Bentley–and others–have reported their best sales year… ever.
And following the 2008 REIT/CDS crash the local boat dealership couldn’t move the cheaper boats while the top of the line models sold for cash as soon as they arrived. I have for decades recognized that “market corrections” always corrected upward.
Certain industries have done exceedingly well in the pandemic. Anything involving home delivery of products or food did well. Anything involving cooking at home did spectacularly; King Arthur Flour could probably buy the Chrysler building at this point with all the baking that’s been going on - they saw a 300% spike in customers and couldn’t keep up with demand.
The people running those industries have likewise done exceedingly well. It also helps that the ultra-rich tend to be recession proof even if their businesses aren’t.
No one’s going to fire Gordon Ramsay even though his restaurants are doubtless doing just as poorly as any other restaurant that can’t open or has to operate on reduced capacity. And even if he loses all his businesses, he’s got tens of millions in the bank to fall back on. So he’ll keep buying his Ferraris because there’s an almost zero chance he’ll end up broke at any time in the future.
No surprise.
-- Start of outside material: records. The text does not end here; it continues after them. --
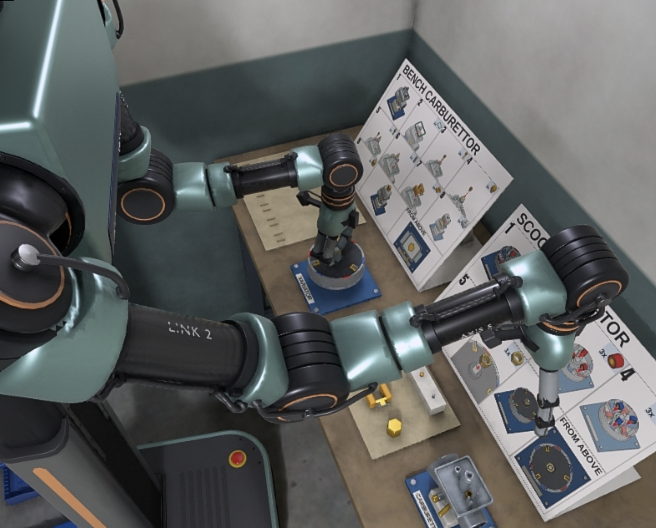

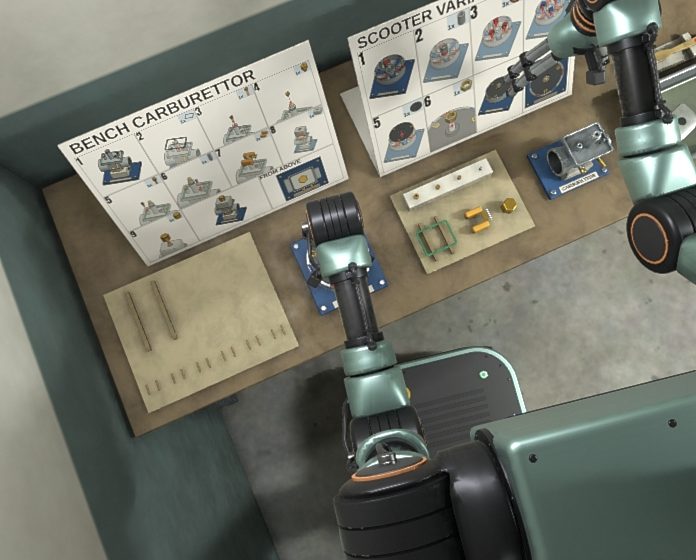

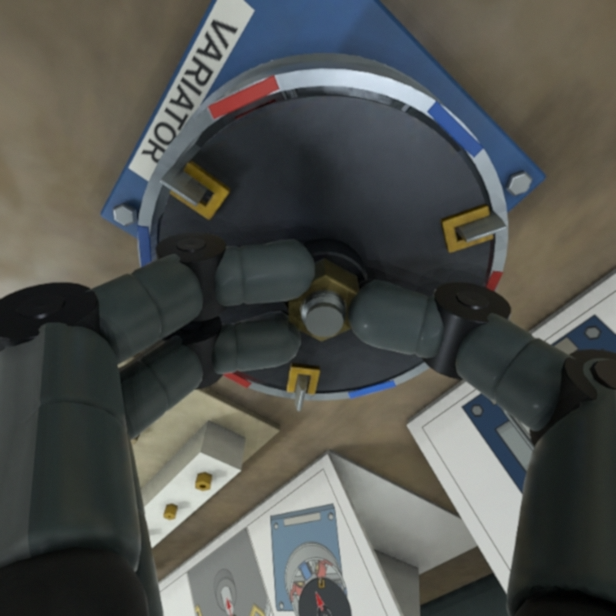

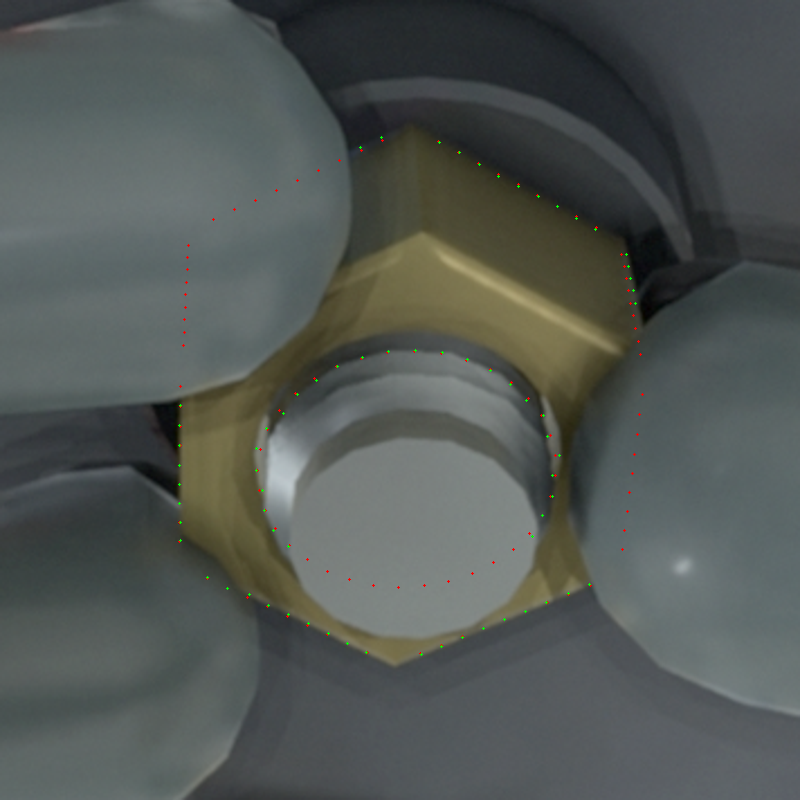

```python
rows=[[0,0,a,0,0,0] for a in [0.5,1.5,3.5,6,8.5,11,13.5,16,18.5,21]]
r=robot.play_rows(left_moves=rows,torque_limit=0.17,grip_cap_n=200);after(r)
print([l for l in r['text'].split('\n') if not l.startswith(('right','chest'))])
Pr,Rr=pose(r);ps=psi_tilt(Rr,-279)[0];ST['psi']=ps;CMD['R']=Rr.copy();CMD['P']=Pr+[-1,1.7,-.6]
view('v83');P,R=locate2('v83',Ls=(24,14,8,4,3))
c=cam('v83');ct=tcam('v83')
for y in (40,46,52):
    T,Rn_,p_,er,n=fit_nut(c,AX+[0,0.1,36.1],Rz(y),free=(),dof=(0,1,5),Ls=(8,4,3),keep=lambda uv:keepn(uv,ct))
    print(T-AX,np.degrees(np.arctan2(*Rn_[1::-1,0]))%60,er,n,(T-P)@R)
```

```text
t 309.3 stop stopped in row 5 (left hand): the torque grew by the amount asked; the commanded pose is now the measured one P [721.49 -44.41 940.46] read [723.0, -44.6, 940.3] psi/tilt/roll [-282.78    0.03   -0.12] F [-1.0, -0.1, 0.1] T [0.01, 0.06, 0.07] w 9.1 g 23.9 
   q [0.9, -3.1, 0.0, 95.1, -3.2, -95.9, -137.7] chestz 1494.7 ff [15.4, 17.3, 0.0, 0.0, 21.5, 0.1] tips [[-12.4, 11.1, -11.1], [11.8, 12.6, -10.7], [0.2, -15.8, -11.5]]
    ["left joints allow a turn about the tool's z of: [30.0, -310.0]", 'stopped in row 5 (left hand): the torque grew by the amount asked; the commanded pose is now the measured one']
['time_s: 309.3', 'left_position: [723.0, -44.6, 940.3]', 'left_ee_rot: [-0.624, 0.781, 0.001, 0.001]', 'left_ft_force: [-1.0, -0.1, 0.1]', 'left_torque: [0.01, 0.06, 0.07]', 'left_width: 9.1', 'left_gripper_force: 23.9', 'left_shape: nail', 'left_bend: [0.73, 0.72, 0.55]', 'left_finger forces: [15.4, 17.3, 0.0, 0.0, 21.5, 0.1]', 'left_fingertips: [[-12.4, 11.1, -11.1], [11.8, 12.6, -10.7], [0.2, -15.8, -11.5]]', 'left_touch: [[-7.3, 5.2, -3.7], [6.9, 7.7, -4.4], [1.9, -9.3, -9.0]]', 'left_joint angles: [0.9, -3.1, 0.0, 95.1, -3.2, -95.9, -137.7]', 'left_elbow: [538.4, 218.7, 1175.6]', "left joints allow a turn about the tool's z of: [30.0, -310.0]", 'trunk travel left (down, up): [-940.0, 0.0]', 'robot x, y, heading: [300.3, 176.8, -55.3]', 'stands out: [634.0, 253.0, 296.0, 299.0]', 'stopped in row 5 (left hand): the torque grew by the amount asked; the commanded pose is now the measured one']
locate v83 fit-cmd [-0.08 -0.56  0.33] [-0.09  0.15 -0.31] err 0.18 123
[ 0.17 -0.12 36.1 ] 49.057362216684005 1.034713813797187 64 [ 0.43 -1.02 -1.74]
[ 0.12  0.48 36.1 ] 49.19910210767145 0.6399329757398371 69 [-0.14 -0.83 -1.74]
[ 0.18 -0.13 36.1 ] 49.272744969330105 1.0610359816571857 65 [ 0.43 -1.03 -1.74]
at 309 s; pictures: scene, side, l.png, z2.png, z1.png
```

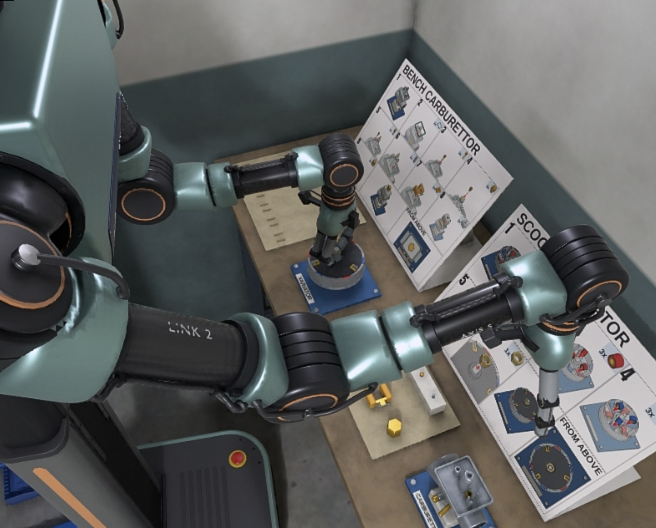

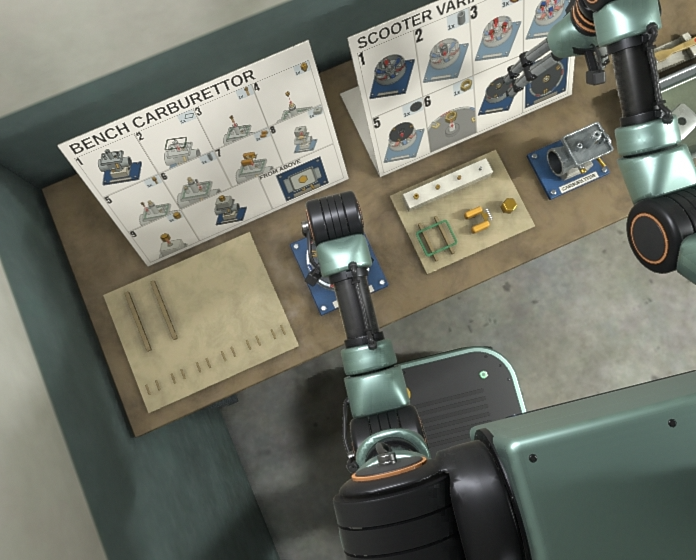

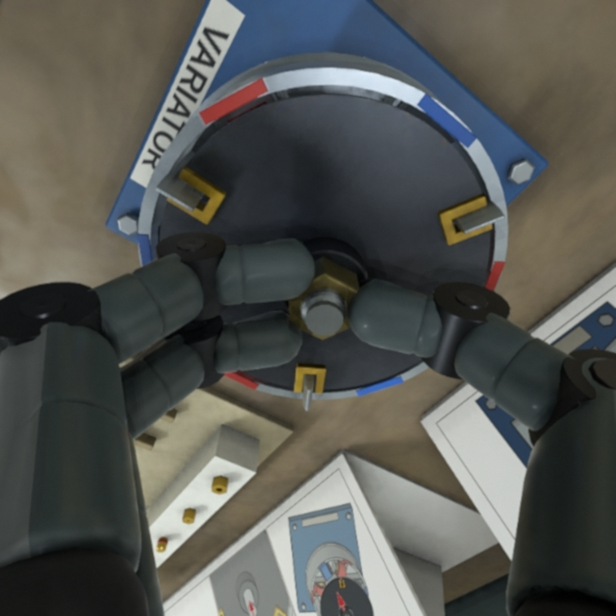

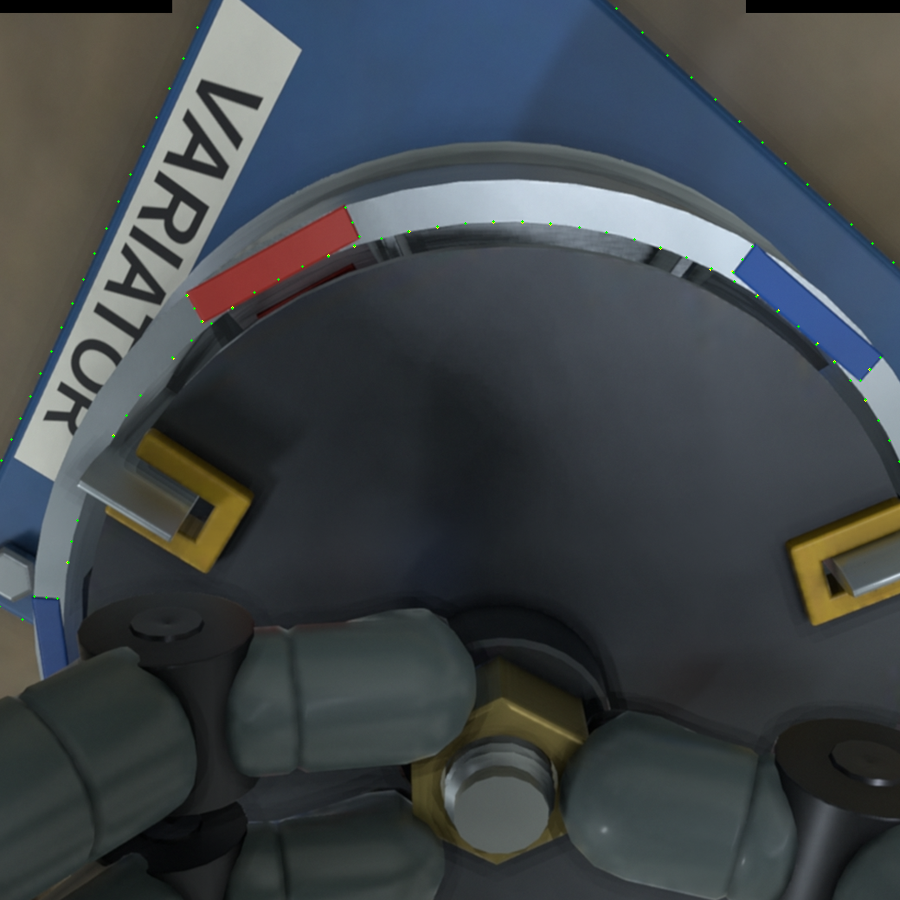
Rich people got richer over the last year, much richer. They make money through investments, they never have to leave the house to make big bucks. The Russell 2000 index is up about 80% in the last year. Wouldn’t you celebrate with a buying spree if your equity investments almost doubled?
So one has to ask why the fixation on raising the minimum wage? Obviously that is not where the money is at, but even ordinary earners can do quite well over a long period of time by socking money away. One of the first things I always told a new employee was to start funding their deferred compensation plans as soon as possible no matter how small. But then class envy is still a big topic among some folks. They just don’t realize what it really took to afford that boat, car, house, or vacation.
Because it’s where the money needs to go?
Wouldn’t you also cash out some of that equity if you decided the next administration was going to slap a big increase on capital gains? Proposals on the table would double capital gains taxes.
I wouldn’t buy an asset that depreciated as fast as a Bentley to “save money” by not having to pay taxes, no.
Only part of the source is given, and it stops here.